Y/Project. Glenn Martens

Come traduci le tue passioni nel design?
Prima di studiare presso la Royal Academy of Fine Arts di Anversa ho conseguito la laurea in design d’interni ed è per questo che l’architettura è parte mio background e una delle mie passioni. Sono, inoltre, nato a Bruges, città nota per lo stile gotico dei suoi edifici e sono proprio i ricordi d’infanzia ad aver in qualche modo formato la mia estetica, fatta di austerità, eleganza, costruzione e opulenza. Oltre alla mia città natale penso a Venezia, la città più bella del mondo, un epicentro nevralgico per le arti. Sono stato all’apertura della Biennale a giugno, è un appuntamento che non perdo mai per sviluppare idee, essendo l’arte un’altra delle mie passioni. Detto questo, le idee possono anche venire dal clubbing a Berlino o facendo trekking nella Natura. Recentemente ho anche apprezzato molto un viaggio in Scozia, perché credo che il contatto diretto con la natura sia essenziale per me, mi tiene con i piedi per terra e mi libera la mente.

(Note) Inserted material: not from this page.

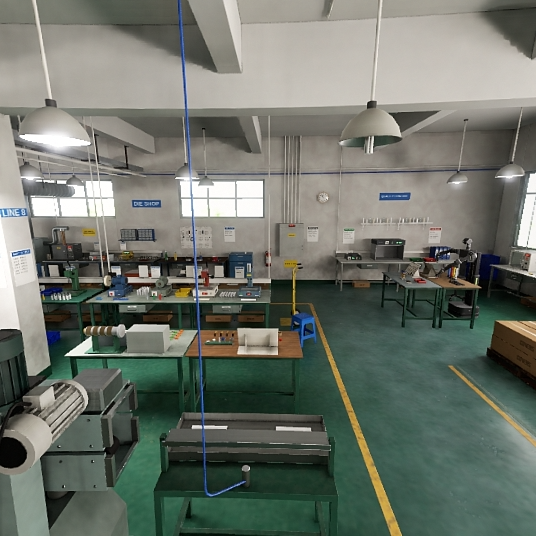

Qual è stato il concept dell’ultima collezione?
Tutto è sofisticato, versatile, con una buona dose di anni ‘90 e un’atmosfera nostalgica. Quegli anni giovanili sono il periodo migliore da ricordare e da dove attingere per creare. La ricetta della collezione comprende anche un riferimento alla California, alla royalty europea del passato. Sono tutti personaggi enigmatici e intriganti, che incontrano i re del rap di quegli anni d’oro, con pellicce finte, bomber, pantaloni e shorts in jersey. Ci sono maglioni con spalle larghe e allungate, jeans ricamati con catene d’oro. Oppure un trench chiuso da una costellazione di fibbie, pantaloni con fili di ferro, che si modellano sulla silhouette. Maglie da calcio, T-shirt e sciarpe da tifosi, con l’immagine di Enrico VIII e Anna Bolena, Napoleone e Giuseppina, Luigi XVI e Marie Antonietta, multi-cinture e un charm-scultura a forma di mano, utilizzata come ornamento. Un omaggio ad Anversa, la mia alma-mater.

Quale ruolo giocano i social in questo settore?
Oggi è più che mai una realtà e dobbiamo abbracciarla completamente. Le strategie social possono fare la fortuna di un brand in termini di comunicazione e di vendite. Mi piace anche l’idea di poter usare Instagram, come strumento di ricerca creativa, anche seguendo persone che non conosco, ma che hanno qualcosa di interessante da dire. Posso venire a conoscenza di culture diverse e posso essere seguito a mia volta, creando una rete di networking che non ha confini fisici.

Y / Project ha un seguito da record. Puoi spiegarci perché?
Posso dire che mi sento molto fortunato. Siamo un marchio piccolo e nuovo, ho creato il brand nel 2013 e da allora siamo cresciuti, ma non troppo. Cerco di rimanere concentrato, intuitivo e di non fare, almeno per il momento, una collezione più ampia, cercando di alimentare il mio seguito con un approccio emotivo. È una collezione gender fluid anche se, come brand, abbiamo iniziato a fare il womenswear tre anni fa, le ragazze amano ancora indossare con ironia le collezioni uomo.

Il brand è spesso descritto come: concettuale, couture, sexy e cool. Se potessi scegliere una de nizione per Y/Project, quale sarebbe?
Unisce universi differenti, sfidando e celebrando la diversità, è un melting pot di elementi contrastanti, che in qualche modo creano armonia. Ed proprio questo che mi piace.